Страшный шум наполнял палатку, когда в нее ворвался Иисус Навин. Здесь — шумели боровшиеся люди, там — служанки пророчицы отчаянно кричали и, увидав приближающихся евреев, умоляли их о помощи и спасении.

Мертвенно-бледная Мариам стояла на коленях перед тем самым амаликитянским военачальником, жена которого угрожала ей смертью. Точно на какой-то призрак, поднявшийся из земли, смотрела она неподвижным взором на появившегося избавителя, и то, что теперь произошло, запечатлелось в памяти пророчицы как ряд кровавых, ужасных, бессвязных и при всем том прекрасных образов.

Амаликитянский вождь, связавший ее, представлял собою геройскую фигуру, достойную удивления. Этот смуглый горбоносый воин с черной бородою и пылающими глазами походил на орла его гор. Скоро с ним должен был померяться силами человек, прежде дорогой сердцу Мариам. Она часто уподобляла его льву, но никогда он не казался ей так похожим на царя пустыни, как в эту минуту. Оба были страшны и сильны. Никто не мог бы сказать наперед, кто из них падет, кто победит; но ей пришлось смотреть на их борьбу, и пылкий сын пустыни уже испустил воинственный клич и бросился на более сдержанного еврея.

Каждому ребенку было известно, что человек не может остаться живым, если у него сердце остановилось на минуту; однако же Мариам сознавала, что ее сердце оставалось неподвижным, точно оно оцепенело или превратилось в камень, когда льву угрожала опасность погибнуть от орла, когда блеснул нож амаликитянина и она увидела кровь на плече Иисуса Навина.

Но тут ее оцепеневшее сердце снова ожило и начало биться сильнее, чем когда-либо. Этот мужественный, как лев, боец, которого она только за минуту перед тем ненавидела с таким озлоблением, превратился теперь снова, точно каким-то чудом, в друга ее юности. Со звуками труб и кимвалов любовь снова воскресла и с торжествующим ликованием входила в ее недавно столь опустевшую, обнищавшую душу. Причина раздора между ним и Мариам была внезапно забыта, и никогда она не взывала к Всевышнему с более пламенной мольбою, чем в той короткой молитве, которая вырвалась из ее сердца в тот миг. И чем пламеннее была ее мольба, тем скорее она была услышана: орел пал с растерзанными крыльями, уступив львиной силе своего противника.

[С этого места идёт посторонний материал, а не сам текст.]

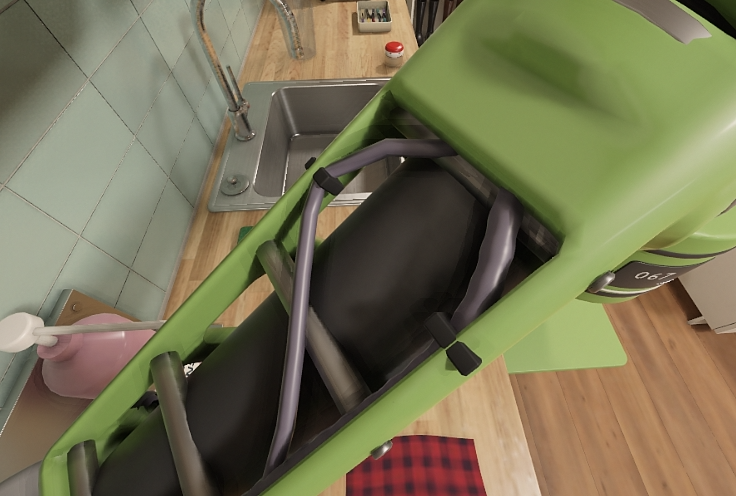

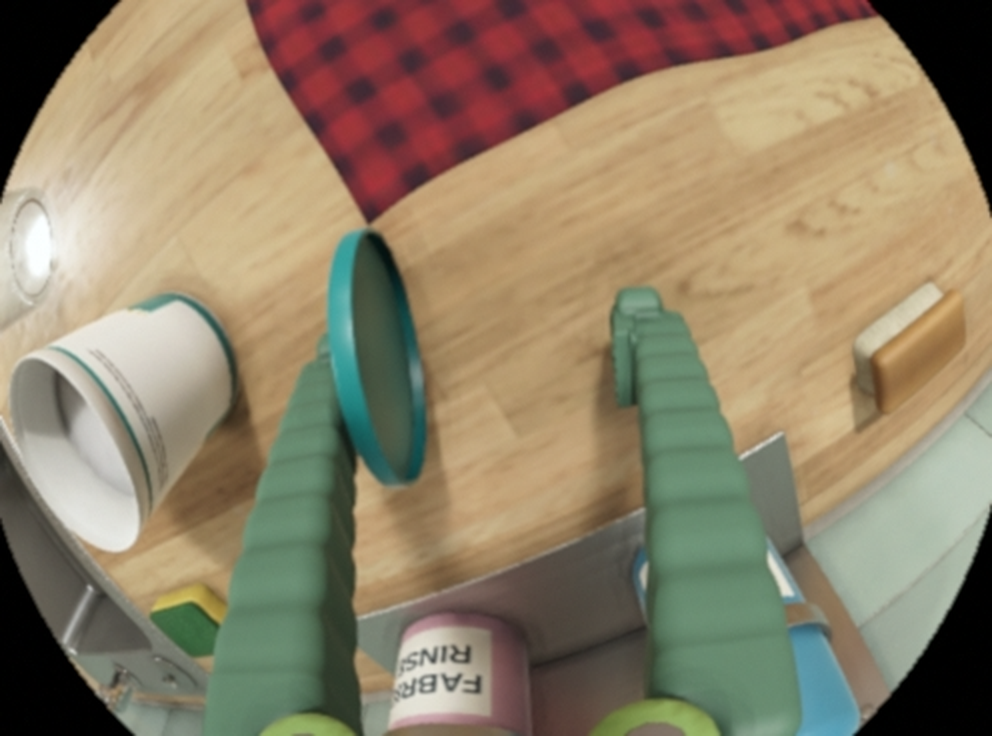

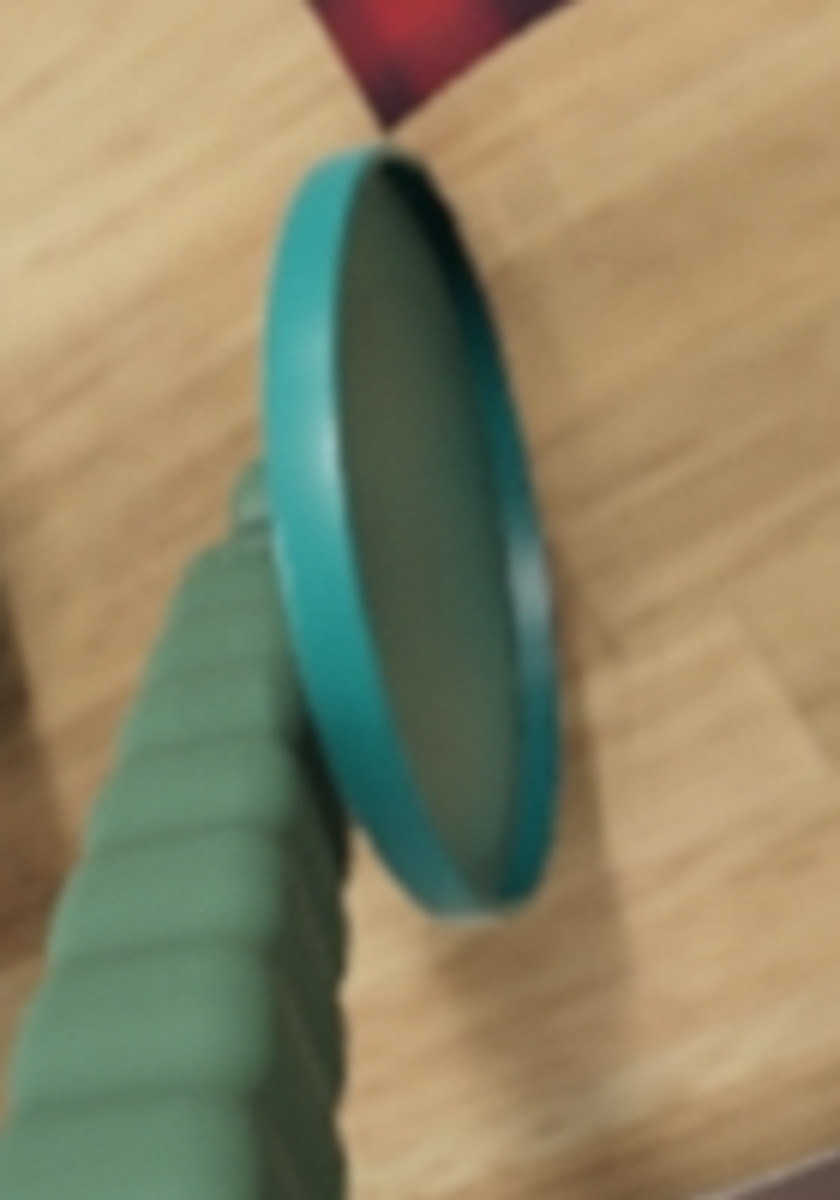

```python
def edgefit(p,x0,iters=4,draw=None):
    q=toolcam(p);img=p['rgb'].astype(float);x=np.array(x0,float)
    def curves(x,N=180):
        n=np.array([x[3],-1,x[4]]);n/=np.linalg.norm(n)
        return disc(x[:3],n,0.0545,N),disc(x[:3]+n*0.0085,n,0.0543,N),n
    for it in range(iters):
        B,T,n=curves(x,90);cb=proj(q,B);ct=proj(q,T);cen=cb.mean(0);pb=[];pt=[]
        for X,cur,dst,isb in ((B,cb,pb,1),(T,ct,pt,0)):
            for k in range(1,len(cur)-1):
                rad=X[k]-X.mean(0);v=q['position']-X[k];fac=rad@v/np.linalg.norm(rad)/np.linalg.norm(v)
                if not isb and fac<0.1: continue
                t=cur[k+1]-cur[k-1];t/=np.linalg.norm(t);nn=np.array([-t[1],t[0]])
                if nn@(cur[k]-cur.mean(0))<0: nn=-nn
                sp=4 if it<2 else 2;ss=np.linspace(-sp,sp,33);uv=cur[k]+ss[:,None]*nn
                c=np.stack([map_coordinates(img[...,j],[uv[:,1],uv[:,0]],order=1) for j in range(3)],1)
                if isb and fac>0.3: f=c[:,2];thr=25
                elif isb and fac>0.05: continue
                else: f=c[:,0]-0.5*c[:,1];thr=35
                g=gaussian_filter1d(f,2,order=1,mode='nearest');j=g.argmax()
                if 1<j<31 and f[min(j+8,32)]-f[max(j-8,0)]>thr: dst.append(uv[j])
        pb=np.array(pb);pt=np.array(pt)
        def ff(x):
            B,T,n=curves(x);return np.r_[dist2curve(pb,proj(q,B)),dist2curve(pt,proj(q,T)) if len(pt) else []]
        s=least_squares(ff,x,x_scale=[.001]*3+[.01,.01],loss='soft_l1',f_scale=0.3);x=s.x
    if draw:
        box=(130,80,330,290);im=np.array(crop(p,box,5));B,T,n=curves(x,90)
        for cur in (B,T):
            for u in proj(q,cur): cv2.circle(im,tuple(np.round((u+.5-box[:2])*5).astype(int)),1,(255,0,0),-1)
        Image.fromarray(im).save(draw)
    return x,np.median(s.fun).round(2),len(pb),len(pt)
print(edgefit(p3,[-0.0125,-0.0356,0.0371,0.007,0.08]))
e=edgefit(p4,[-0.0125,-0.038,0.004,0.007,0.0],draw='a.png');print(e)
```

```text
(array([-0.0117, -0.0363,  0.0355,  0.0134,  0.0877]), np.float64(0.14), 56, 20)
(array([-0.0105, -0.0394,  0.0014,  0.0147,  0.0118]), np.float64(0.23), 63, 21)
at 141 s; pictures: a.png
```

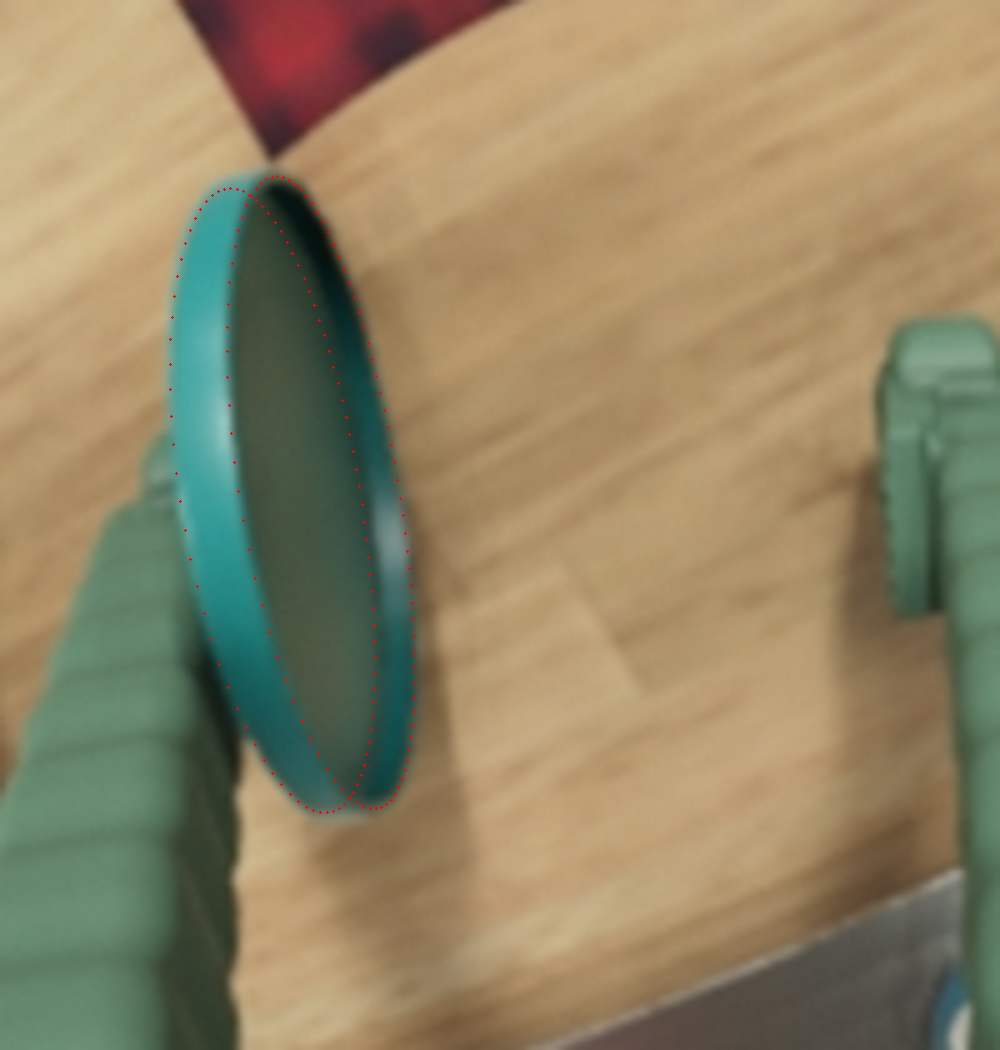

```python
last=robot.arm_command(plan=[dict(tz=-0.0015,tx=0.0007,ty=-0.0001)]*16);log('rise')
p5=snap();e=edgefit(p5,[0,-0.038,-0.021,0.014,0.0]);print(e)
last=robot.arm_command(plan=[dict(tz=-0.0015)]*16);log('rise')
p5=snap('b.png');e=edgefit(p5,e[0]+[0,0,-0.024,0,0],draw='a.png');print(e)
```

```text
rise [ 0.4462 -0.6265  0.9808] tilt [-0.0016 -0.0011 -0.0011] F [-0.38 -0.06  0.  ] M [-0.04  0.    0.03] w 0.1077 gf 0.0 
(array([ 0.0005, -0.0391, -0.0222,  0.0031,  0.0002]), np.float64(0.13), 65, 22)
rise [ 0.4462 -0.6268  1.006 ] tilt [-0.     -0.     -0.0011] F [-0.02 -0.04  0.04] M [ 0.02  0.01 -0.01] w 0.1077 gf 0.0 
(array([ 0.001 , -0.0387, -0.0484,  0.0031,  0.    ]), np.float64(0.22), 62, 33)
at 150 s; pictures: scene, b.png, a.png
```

Тогда у Мариам потемнело в глазах, и, точно во сне, она чувствовала только, как Эфраим разрезал веревки, которыми были связаны ее ноги.

Вскоре за тем к ней вернулось полное сознание, и теперь она видела у своих ног окровавленное тело побежденного военачальника, а на другой стороне шатра, на полу, убитых и раненых амаликитян и евреев и между ними многих рабов своего мужа. Возле павших стояли, радуясь победе, сильные воины ее народа и среди них почтенная фигура старого Нуна и Иисус Навин, которому отец перевязывал рану.

Она чувствовала, что сделать это следовало ей, а не кому-либо другому, и ею овладели глубокий стыд и жгучая тоска при мысли, как виновата она перед этим человеком.

Она, так глубоко оскорбившая его, не знала теперь, чем загладить этот проступок и как вознаградить его за то, чем она была ему обязана. Все ее сердце было переполнено желанием услышать от него слова примирения, и она на коленях подползла к нему по окровавленному полу. Но красноречивые уста пророчицы были точно парализованы и не могли найти подходящего слова. Наконец из ее стесненной груди вдруг вырвался громкий умоляющий возглас:

— Иисус, о Иисус! Я тяжко согрешила перед тобой и буду каяться в этом всю мою жизнь; только не пренебрегай моей благодарностью, не отталкивай ее от себя и прости меня, если можешь!

Больше она не смогла вымолвить ни слова, но ее глаза наполнились горячими слезами, и с непреодолимою силою и вместе так нежно, точно мать, поднимающая упавшего ребенка, он поднял ее с земли, и из его губ послышались кроткие слова, обещавшие полное прощение. Пожатие его правой руки тоже удостоверяло ее, что он более не таит против нее гнева. Она держала еще его руку в своей, когда услыхала его уверение, что слышать имя Иисус от нее ему приятнее, чем от кого бы то ни было.

Наконец, с боевым кличем: «Иегова — наше знамя!» — он оставил ее, и еще долго в ее душе раздавались его громкий голос и приветственные крики его воинов.

Вскоре все стихло вокруг. Мариам сознавала только то, что никогда она не плакала такими горячими и горькими слезами, как в этот час. И Богу, избравшему ее своею пророчицей, она дала два торжественных обета.

А оба человека, которых касались эти обеты, находились среди грохота битвы. Один снова повел своих воинов из освобожденного лагеря против врага, другой вместе с вождем народа наблюдал со скалы за ходом сражения.

Иисус Навин нашел своих воинов в очень затруднительном положении. В одном месте они отступали перед неприятелем, в другом еще сопротивлялись натиску сынов пустыни, но слабо, и Гур с все возрастающим беспокойством думал, что в лагере находилась его жена и внуки, а среди битвы его сыну угрожала смертельная опасность.

Его родительское сердце болело, когда он видел, что Ури отступает перед врагом, и затем снова наполнялось радостью, когда его сын хорошо направленной атакой поражал своих противников. В такие минуты Гуру хотелось крикнуть ему слово похвалы. Но чье ухо могло бы быть настолько чутким, чтобы отличить голос отдельного человека среди бряцания оружия, воинственных криков, воплей женщин, стонов раненых, отвратительного рева верблюдов, звука труб и рогов там внизу, в пылу битвы?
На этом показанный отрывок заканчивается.